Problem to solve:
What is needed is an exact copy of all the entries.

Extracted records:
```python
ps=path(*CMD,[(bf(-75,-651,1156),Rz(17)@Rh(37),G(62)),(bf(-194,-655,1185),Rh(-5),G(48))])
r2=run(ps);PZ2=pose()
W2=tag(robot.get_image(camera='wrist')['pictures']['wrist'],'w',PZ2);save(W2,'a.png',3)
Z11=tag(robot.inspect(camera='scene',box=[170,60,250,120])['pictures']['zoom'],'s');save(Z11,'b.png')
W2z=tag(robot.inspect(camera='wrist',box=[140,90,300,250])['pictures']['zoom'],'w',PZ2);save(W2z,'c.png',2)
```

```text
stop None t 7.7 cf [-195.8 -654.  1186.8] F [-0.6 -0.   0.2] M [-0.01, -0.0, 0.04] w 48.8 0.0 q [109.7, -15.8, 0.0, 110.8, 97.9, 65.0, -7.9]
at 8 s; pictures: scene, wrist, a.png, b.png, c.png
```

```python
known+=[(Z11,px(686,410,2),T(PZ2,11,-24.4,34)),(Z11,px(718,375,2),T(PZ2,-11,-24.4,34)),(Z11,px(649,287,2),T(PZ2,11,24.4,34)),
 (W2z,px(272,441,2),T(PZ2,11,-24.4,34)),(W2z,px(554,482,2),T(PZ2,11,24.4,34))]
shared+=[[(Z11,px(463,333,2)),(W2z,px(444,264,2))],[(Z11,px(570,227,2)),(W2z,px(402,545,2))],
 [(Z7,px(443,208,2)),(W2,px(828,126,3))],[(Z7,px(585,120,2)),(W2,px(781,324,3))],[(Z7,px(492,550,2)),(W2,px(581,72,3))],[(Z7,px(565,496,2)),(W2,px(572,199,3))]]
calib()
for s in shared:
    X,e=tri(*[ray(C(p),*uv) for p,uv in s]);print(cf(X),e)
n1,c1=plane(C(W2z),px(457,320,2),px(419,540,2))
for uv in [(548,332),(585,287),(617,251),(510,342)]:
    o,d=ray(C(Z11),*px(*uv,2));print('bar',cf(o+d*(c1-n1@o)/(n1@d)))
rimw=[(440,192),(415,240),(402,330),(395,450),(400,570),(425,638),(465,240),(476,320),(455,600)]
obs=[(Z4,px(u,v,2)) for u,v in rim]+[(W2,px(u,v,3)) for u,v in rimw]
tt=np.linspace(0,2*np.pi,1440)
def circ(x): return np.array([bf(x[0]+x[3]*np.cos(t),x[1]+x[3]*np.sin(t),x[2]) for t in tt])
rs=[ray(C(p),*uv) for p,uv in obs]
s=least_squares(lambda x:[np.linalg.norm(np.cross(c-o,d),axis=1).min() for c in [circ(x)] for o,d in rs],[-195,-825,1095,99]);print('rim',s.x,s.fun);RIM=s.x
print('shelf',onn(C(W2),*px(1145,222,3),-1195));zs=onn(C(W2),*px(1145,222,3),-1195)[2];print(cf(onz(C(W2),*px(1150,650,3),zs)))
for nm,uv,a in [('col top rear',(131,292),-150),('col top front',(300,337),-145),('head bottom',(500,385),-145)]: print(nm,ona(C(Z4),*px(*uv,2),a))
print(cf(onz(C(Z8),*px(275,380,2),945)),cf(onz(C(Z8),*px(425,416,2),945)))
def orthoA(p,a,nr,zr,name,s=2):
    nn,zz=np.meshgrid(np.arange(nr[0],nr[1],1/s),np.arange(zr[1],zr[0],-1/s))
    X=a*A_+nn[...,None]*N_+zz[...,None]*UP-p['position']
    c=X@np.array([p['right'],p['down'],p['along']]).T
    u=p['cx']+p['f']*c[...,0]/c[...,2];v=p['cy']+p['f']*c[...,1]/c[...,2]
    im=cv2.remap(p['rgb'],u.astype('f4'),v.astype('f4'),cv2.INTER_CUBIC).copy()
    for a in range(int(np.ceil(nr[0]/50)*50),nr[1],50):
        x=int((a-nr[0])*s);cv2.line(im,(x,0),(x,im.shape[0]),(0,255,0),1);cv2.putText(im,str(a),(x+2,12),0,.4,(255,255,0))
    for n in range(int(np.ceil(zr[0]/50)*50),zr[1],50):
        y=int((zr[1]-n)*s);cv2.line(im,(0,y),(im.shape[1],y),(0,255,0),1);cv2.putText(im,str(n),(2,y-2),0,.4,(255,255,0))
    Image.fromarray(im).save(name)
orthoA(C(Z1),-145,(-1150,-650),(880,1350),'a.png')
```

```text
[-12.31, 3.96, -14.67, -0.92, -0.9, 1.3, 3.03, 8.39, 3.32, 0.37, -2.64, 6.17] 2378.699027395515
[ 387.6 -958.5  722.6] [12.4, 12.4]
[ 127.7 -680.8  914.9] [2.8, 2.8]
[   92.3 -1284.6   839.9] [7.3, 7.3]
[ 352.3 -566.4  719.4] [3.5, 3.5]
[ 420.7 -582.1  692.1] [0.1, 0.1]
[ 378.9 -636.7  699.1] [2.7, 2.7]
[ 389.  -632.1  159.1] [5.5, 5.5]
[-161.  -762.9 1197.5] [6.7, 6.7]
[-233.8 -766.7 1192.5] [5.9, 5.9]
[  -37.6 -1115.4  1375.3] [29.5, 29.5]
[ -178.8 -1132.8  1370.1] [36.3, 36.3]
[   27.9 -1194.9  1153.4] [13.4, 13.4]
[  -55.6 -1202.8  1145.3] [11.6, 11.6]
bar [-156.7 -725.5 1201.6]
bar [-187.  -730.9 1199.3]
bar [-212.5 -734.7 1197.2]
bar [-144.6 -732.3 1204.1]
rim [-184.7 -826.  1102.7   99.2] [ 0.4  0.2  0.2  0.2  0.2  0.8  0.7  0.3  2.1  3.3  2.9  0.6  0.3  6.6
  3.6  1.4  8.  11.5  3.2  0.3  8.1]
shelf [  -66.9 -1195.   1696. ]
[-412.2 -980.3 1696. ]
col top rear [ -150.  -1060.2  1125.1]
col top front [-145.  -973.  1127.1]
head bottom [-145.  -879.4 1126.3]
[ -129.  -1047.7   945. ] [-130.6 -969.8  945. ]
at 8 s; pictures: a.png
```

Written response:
```python
ps=path(*CMD,[(bf(-75,-651,1156),Rz(17)@Rh(37),G(62)),(bf(-194,-655,1185),Rh(-5),G(48))])
r2=run(ps);PZ2=pose()
W2=tag(robot.get_image(camera='wrist')['pictures']['wrist'],'w',PZ2);save(W2,'a.png',3)
Z11=tag(robot.inspect(camera='scene',box=[170,60,250,120])['pictures']['zoom'],'s');save(Z11,'b.png')
W2z=tag(robot.inspect(camera='wrist',box=[140,90,300,250])['pictures']['zoom'],'w',PZ2);save(W2z,'c.png',2)
```

```text
stop None t 7.7 cf [-195.8 -654.  1186.8] F [-0.6 -0.   0.2] M [-0.01, -0.0, 0.04] w 48.8 0.0 q [109.7, -15.8, 0.0, 110.8, 97.9, 65.0, -7.9]
at 8 s; pictures: scene, wrist, a.png, b.png, c.png
```

```python
known+=[(Z11,px(686,410,2),T(PZ2,11,-24.4,34)),(Z11,px(718,375,2),T(PZ2,-11,-24.4,34)),(Z11,px(649,287,2),T(PZ2,11,24.4,34)),
 (W2z,px(272,441,2),T(PZ2,11,-24.4,34)),(W2z,px(554,482,2),T(PZ2,11,24.4,34))]
shared+=[[(Z11,px(463,333,2)),(W2z,px(444,264,2))],[(Z11,px(570,227,2)),(W2z,px(402,545,2))],
 [(Z7,px(443,208,2)),(W2,px(828,126,3))],[(Z7,px(585,120,2)),(W2,px(781,324,3))],[(Z7,px(492,550,2)),(W2,px(581,72,3))],[(Z7,px(565,496,2)),(W2,px(572,199,3))]]
calib()
for s in shared:
    X,e=tri(*[ray(C(p),*uv) for p,uv in s]);print(cf(X),e)
n1,c1=plane(C(W2z),px(457,320,2),px(419,540,2))
for uv in [(548,332),(585,287),(617,251),(510,342)]:
    o,d=ray(C(Z11),*px(*uv,2));print('bar',cf(o+d*(c1-n1@o)/(n1@d)))
rimw=[(440,192),(415,240),(402,330),(395,450),(400,570),(425,638),(465,240),(476,320),(455,600)]
obs=[(Z4,px(u,v,2)) for u,v in rim]+[(W2,px(u,v,3)) for u,v in rimw]
tt=np.linspace(0,2*np.pi,1440)
def circ(x): return np.array([bf(x[0]+x[3]*np.cos(t),x[1]+x[3]*np.sin(t),x[2]) for t in tt])
rs=[ray(C(p),*uv) for p,uv in obs]
s=least_squares(lambda x:[np.linalg.norm(np.cross(c-o,d),axis=1).min() for c in [circ(x)] for o,d in rs],[-195,-825,1095,99]);print('rim',s.x,s.fun);RIM=s.x
print('shelf',onn(C(W2),*px(1145,222,3),-1195));zs=onn(C(W2),*px(1145,222,3),-1195)[2];print(cf(onz(C(W2),*px(1150,650,3),zs)))
for nm,uv,a in [('col top rear',(131,292),-150),('col top front',(300,337),-145),('head bottom',(500,385),-145)]: print(nm,ona(C(Z4),*px(*uv,2),a))
print(cf(onz(C(Z8),*px(275,380,2),945)),cf(onz(C(Z8),*px(425,416,2),945)))
def orthoA(p,a,nr,zr,name,s=2):
    nn,zz=np.meshgrid(np.arange(nr[0],nr[1],1/s),np.arange(zr[1],zr[0],-1/s))
    X=a*A_+nn[...,None]*N_+zz[...,None]*UP-p['position']
    c=X@np.array([p['right'],p['down'],p['along']]).T
    u=p['cx']+p['f']*c[...,0]/c[...,2];v=p['cy']+p['f']*c[...,1]/c[...,2]
    im=cv2.remap(p['rgb'],u.astype('f4'),v.astype('f4'),cv2.INTER_CUBIC).copy()
    for a in range(int(np.ceil(nr[0]/50)*50),nr[1],50):
        x=int((a-nr[0])*s);cv2.line(im,(x,0),(x,im.shape[0]),(0,255,0),1);cv2.putText(im,str(a),(x+2,12),0,.4,(255,255,0))
    for n in range(int(np.ceil(zr[0]/50)*50),zr[1],50):
        y=int((zr[1]-n)*s);cv2.line(im,(0,y),(im.shape[1],y),(0,255,0),1);cv2.putText(im,str(n),(2,y-2),0,.4,(255,255,0))
    Image.fromarray(im).save(name)
orthoA(C(Z1),-145,(-1150,-650),(880,1350),'a.png')
```

```text
[-12.31, 3.96, -14.67, -0.92, -0.9, 1.3, 3.03, 8.39, 3.32, 0.37, -2.64, 6.17] 2378.699027395515
[ 387.6 -958.5  722.6] [12.4, 12.4]
[ 127.7 -680.8  914.9] [2.8, 2.8]
[   92.3 -1284.6   839.9] [7.3, 7.3]
[ 352.3 -566.4  719.4] [3.5, 3.5]
[ 420.7 -582.1  692.1] [0.1, 0.1]
[ 378.9 -636.7  699.1] [2.7, 2.7]
[ 389.  -632.1  159.1] [5.5, 5.5]
[-161.  -762.9 1197.5] [6.7, 6.7]
[-233.8 -766.7 1192.5] [5.9, 5.9]
[  -37.6 -1115.4  1375.3] [29.5, 29.5]
[ -178.8 -1132.8  1370.1] [36.3, 36.3]
[   27.9 -1194.9  1153.4] [13.4, 13.4]
[  -55.6 -1202.8  1145.3] [11.6, 11.6]
bar [-156.7 -725.5 1201.6]
bar [-187.  -730.9 1199.3]
bar [-212.5 -734.7 1197.2]
bar [-144.6 -732.3 1204.1]
rim [-184.7 -826.  1102.7   99.2] [ 0.4  0.2  0.2  0.2  0.2  0.8  0.7  0.3  2.1  3.3  2.9  0.6  0.3  6.6
  3.6  1.4  8.  11.5  3.2  0.3  8.1]
shelf [  -66.9 -1195.   1696. ]
[-412.2 -980.3 1696. ]
col top rear [ -150.  -1060.2  1125.1]
col top front [-145.  -973.  1127.1]
head bottom [-145.  -879.4 1126.3]
[ -129.  -1047.7   945. ] [-130.6 -969.8  945. ]
at 8 s; pictures: a.png
```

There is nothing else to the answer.